More than three hundred forty-three firefighters died on 11 September 2001, and at least sixty-nine were of Italian origin; among the twenty-three policemen who died in the WTC, four had Italian surnames. If we were to add those of mixed ethnicity, one would easily surpass one hundred, perhaps one hundred twenty-five. Others in the Italian/American community of New York offered aid and assistance in the aftermath, such as a group of outreach counselors from the John D. Calandra Italian American Institute (Queens College, CUNY), whose Associate Director of Counseling and two additional counselors offered emotional and psychological therapy to more than one thousand survivors of the disastrous attack on the WTC.
At this juncture, the anniversary of September 11, 2001 will forever remind us that the notion of brotherhood, a feeling of reciprocity for our neighbor, both in the literal and figurative sense of the term, is the most efficient way to build an honest and fair world based on coexistence and respect towards the other. This reminds us today of what Dan Nigro, former Chief of Fire Department, recently stated, as quoted above: “While ignorance and hatred may have been the cause of the tragedy of 9/11, concern for one another and the spirit of shared values ultimately triumphed.”

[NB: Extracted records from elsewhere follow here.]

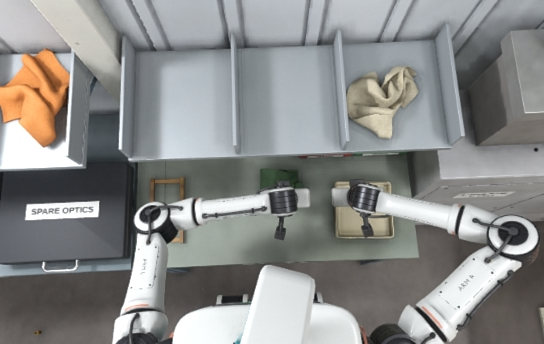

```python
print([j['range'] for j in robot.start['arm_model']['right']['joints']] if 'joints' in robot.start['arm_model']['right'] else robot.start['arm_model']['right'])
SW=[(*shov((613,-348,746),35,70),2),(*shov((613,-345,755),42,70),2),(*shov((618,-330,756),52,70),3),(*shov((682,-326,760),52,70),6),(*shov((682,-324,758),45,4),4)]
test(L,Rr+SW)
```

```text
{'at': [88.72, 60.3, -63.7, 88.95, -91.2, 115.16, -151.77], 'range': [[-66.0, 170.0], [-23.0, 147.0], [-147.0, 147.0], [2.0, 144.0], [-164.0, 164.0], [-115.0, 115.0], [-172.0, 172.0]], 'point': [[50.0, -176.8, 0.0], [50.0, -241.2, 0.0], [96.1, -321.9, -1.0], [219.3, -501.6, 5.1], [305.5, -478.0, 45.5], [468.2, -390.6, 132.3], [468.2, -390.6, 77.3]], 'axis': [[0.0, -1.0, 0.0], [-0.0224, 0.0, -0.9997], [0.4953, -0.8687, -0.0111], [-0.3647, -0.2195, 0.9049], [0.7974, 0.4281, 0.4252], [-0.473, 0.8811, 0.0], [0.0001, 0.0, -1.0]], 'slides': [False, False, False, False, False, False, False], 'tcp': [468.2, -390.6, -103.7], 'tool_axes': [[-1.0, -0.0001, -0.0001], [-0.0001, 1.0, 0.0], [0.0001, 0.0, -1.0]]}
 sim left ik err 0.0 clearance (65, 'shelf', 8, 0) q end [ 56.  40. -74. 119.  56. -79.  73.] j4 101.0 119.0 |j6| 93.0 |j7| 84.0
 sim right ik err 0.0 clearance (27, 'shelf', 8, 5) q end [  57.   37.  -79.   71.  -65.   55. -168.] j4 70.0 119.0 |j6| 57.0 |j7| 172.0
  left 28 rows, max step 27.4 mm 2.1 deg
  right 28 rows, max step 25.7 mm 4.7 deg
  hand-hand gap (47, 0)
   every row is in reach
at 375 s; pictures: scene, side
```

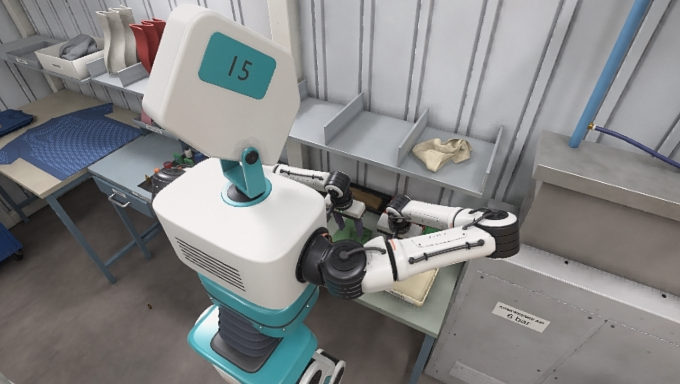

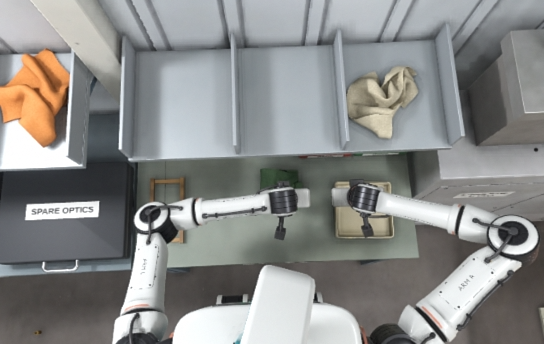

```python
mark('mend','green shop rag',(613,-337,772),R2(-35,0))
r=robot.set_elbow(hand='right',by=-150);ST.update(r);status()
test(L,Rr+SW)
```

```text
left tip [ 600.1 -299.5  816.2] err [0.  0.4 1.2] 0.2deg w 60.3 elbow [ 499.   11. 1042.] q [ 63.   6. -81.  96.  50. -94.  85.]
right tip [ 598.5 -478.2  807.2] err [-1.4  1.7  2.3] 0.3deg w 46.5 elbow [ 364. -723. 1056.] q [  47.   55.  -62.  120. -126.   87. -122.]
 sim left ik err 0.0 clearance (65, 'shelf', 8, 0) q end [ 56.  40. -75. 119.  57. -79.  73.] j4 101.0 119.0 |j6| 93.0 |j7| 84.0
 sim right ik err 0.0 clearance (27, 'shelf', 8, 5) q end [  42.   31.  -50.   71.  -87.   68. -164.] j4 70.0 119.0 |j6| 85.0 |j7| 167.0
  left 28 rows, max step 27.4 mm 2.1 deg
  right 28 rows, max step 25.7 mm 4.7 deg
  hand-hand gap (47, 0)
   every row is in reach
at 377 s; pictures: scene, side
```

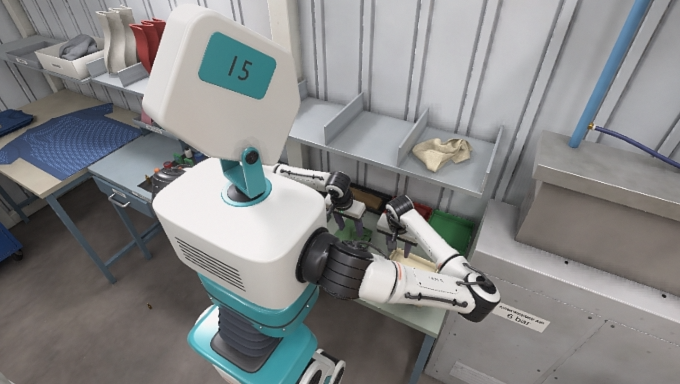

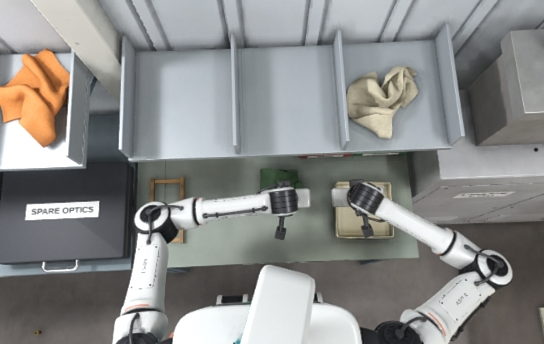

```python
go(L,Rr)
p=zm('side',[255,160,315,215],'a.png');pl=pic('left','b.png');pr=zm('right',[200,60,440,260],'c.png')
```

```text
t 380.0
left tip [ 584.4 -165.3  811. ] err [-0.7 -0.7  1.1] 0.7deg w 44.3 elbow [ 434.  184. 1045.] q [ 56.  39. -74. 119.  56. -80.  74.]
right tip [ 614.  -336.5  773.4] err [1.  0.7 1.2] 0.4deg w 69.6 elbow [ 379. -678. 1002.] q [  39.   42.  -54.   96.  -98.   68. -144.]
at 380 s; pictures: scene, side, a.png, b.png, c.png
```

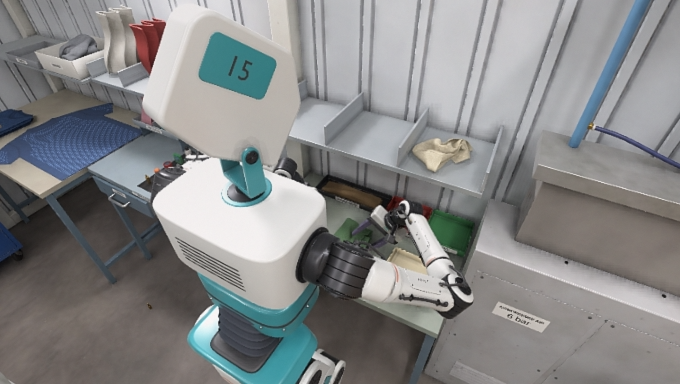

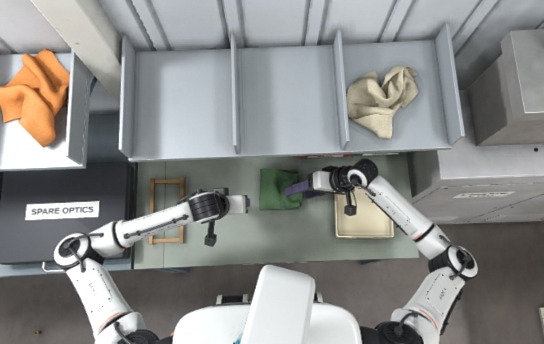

We Italian Americans—immigrants, children, and grandchildren that we may be—have learned this lesson of solidarity through the immigrant experience. And as we remember our ancestors who had endured for our benefit, so let us remember our brothers and sisters of September 11, 2001, Italians and non-Italians alike, who suffered the ultimate sacrifice so that others could be spared such an overwhelmingly violent and irrational end.